ОТЕЦ ПЕСТЕЛЯ
Отошедши от дел, о которых давно позабыли,
Доживает свой век отставной губернатор Сибири.
И последний предел с каждым часом видней, ощутимей…
Тихо падает снег, занося позабытое имя.
Но оно оживает — и снова гремит над Россией,
Неподвластно смертям, в новом смысле и блеске, и силе.
И ему нипочем, что в безвестном смоленском поместье
Доживает свой век человек по фамилии Пестель.
Что он может теперь, этот старец, убогий и слабый?
И зачем ему эта фамилия звучная — Пестель?

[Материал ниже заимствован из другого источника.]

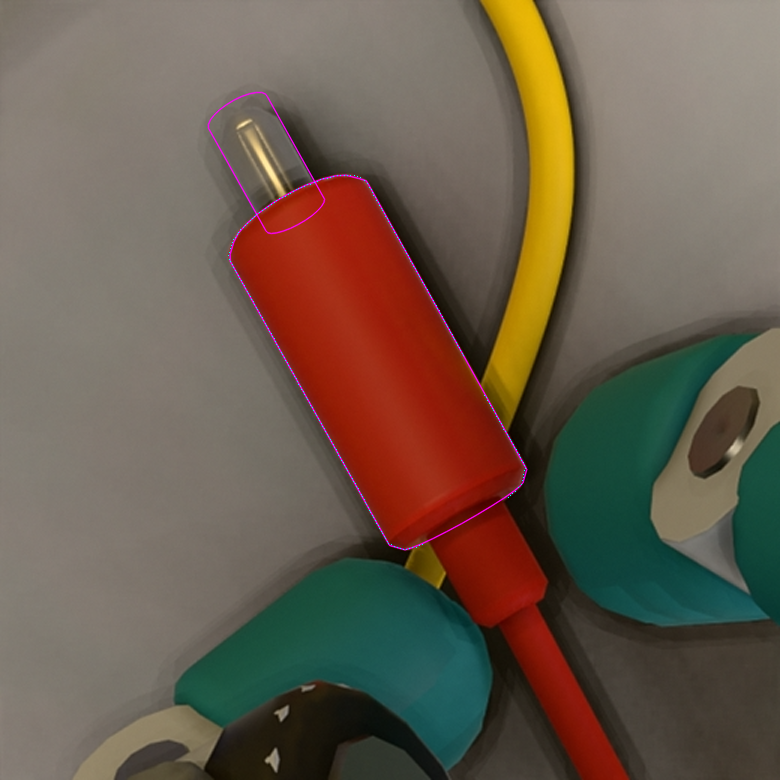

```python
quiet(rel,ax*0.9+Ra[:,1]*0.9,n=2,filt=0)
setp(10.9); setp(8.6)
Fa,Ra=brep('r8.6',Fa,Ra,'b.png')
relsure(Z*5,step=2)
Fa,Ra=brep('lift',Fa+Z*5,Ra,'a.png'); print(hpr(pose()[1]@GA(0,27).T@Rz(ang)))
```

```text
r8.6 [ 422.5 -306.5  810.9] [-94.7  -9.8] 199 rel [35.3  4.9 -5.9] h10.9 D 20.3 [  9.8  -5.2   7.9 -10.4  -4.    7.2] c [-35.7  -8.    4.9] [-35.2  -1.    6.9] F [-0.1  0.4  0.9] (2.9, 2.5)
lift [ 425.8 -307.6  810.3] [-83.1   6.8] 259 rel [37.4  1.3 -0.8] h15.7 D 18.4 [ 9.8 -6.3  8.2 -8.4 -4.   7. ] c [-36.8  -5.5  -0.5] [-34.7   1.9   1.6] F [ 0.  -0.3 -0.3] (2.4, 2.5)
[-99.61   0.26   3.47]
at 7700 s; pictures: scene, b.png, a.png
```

А ушедшие годы бредут и бредут по этапу
И никак не придут на свое покаянное место.
Им шагать и шагать, им звенеть и звенеть кандалами,
Попылится за ними людская недолгая память.
И — вокруг тишина… Пустота… Ни попутных, ни встречных…
Годы сосланы в прошлое. В прошлое — значит, навечно.
А ведь были же годы! Таких ты сегодня не сыщешь.
Сочинял свои письма крамольный писатель Радищев.
И читал эти письма, и слал о них тайные вести
Почт-директор столицы со звучной фамилией Пестель.
Он, не знавший Радищева, не был его адресатом,
Не ему эти письма писал вольнодумец опальный,
Но по долгу чиновному сколько он их распечатал —
Деловых и интимных, и нежных, и злых, и печальных.
Что там пишут теперь? Что читает почтовый директор?
Чьи беспечные строки хранятся в архивах секретных?
Чья тревога и боль, чьи надежды, мечты и порывы?
Что же, что же сегодня хранится в секретных архивах?
Тихо падает снег, занося беззащитную память,
Беззащитную жизнь, ее небылью ставшие были…
А ушедшие годы звенят и звенят кандалами
И никак не дойдут до своей покаянной Сибири.
Почт-директор столицы, позднее — сибирский наместник,
Доживает свой век в одиноком смоленском поместье.
Отставной генерал, отставной губернатор, сенатор…
Но гремит его имя звучней, чем гремело когда-то.
Сыновья, сыновья, вы — наследники нашего дела,
Наших добрых имен. Как же вы обращаетесь с ними?
Имя Пестеля прежде совсем по-другому гремело,
А теперь как гремит оно, Пестеля славное имя?
Даже слушать позор. В этом имени — бунт и крамола.
Потрясенье основ, пугачевщина в имени этом.
Старый Пестель вздыхает: он тоже, конечно, был молод,
Но умел уважать и законы страны, и запреты.
Сыновья, сыновья, вам доверена правда отцова,
Отчего ж, сыновья, от нее отвернули лицо вы?
Вам идти б в генералы, в сенаторы, даже в министры, —
Отчего же уходите вы, сыновья, в декабристы?
Где-то стынет Сибирь, неоглядные дали и шири,
Вечный мрак рудников и железа колодного скрежет.
Павел Пестель, сынок, не дошел до отцовой Сибири, —
Он в начале пути в Петропавловских стенах повешен.
Не дошел до Сибири и сверстник его, Грибоедов.
А ведь шел он — в Сибирь, хоть об этом, бедняга, не ведал.
Сколько их, недошедших, сегодня покоится в мире!
Жизнь, увы, коротка, и не каждый дойдет до Сибири.
Жизнь, увы, коротка. И с нее ты за это не взыщешь,
Не обяжешь ее, не прикажешь ей сделаться длинной.
Сорок лет, как скончался крамольный писатель Радищев,
И по смерти своей отобравший у Пестеля сына.
Страшно мстят мертвецы, и не знают они милосердья.
Как они, мертвецы, ухитряются жить после смерти?
Время мертвых прошло. Им сегодня никто не позволит
Восставать из гробов и живым диктовать свою волю.
А ушедшие годы бредут и бредут по этапу,
Никому не потребные, всеми забытые годы.
Генерала-отца называли сибирским сатрапом,
А родной его сын погибает в борьбе за свободу.
Имена, имена… Вы рождаетесь мертвыми в мире,
В вас вдыхается жизнь нашей мукой и нашей Сибирью.
Нашей каторжной правдой и пролитой кровью, и потом,
Нашей смертною жизнью и нашей бессмертной работой.
Тихо падает снег, тихо жизнь уходящая стынет,
Одряхлевшая мысль все трудней облекается в слово.